On Thu, 21 May 2020 15:42:22 +0000 Greg Chicares <address@hidden> wrote:

GC> Vadim--GNU/Linux bind mounts seem to work transitively. For example,
GC> given a bullseye chroot nested in a centos chroot on a buster host,
GC> doing this on the buster host (call this command "A"):
GC> 
GC>   mount --bind /srv/cache_for_lmi /srv/chroot/centos7lmi/srv/cache_for_lmi
GC> 
GC> and then this in the intermediate centos chroot (call this "B"):
GC> 
GC>   mount --bind /srv/cache_for_lmi /srv/chroot/bullseye/srv/cache_for_lmi
GC> 
GC> seems to accomplish the same effect in the innermost chroot as
GC> doing this on the buster host (call this "C"):
GC> 
GC>   mount --bind /srv/cache_for_lmi 
/srv/chroot/centos7lmi/srv/chroot/bullseye/srv/cache_for_lmi
GC> 
GC> All I want is the effect of "C". But "A+B" seems clearer to write,
GC> because it treats the intermediate chroot as autonomous--as though
GC> it were the ultimate host.
GC> 
GC> (I don't care about the side effect that "A" has the side effect
GC> of making 'cache_for_lmi' available in the intermediate chroot,
GC> where I'd never use it.)
GC> 
GC> However...is "A+B" considered harmful?

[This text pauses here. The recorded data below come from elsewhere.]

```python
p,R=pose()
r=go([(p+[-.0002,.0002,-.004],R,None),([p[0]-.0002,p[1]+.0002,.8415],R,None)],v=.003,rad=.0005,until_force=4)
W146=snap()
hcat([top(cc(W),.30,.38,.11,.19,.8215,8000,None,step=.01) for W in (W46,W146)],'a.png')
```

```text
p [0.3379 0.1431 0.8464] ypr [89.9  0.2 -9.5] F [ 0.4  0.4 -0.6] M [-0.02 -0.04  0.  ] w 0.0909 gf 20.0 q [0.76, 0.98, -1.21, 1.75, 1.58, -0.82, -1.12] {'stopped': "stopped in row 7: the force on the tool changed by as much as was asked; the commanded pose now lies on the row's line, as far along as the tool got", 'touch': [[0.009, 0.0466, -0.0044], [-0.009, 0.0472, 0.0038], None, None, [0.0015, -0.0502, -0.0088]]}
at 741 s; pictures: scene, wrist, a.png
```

 I'm not aware of any real drawbacks of doing it like this. Perhaps there
might be a theoretical performance advantage in avoiding the intermediate
bind but I'm pretty sure it would be unnoticeable even if it did exist (and
I'm not even sure about this, the kernel might dereference the mount point
only once, when mounting it -- which could probably be tested by unmounting
the intermediate mount point and seeing if the final one still works).

 But you should keep in mind that I'm absolutely not an expert on Linux
kernel or file systems and, moreover, I've never actually done something
like this (although I use bind mounts themselves extensively). So if you
want to be absolutely and definitely safe, in the sense of not risking
running into any weird problems, I'd probably go with "C" just because it
is certain to work and is simpler and completely unambiguous (without
testing I don't know what will happen if you unmount "B" while "C" is
mounted, but no such questions can arise if "B" is not used).

 So I'd go with "C", just because I'm a sad disillusioned conservative (at
least concerning my file systems) but AFAIK "A+B" should also work just
fine, if you're feeling more adventurous.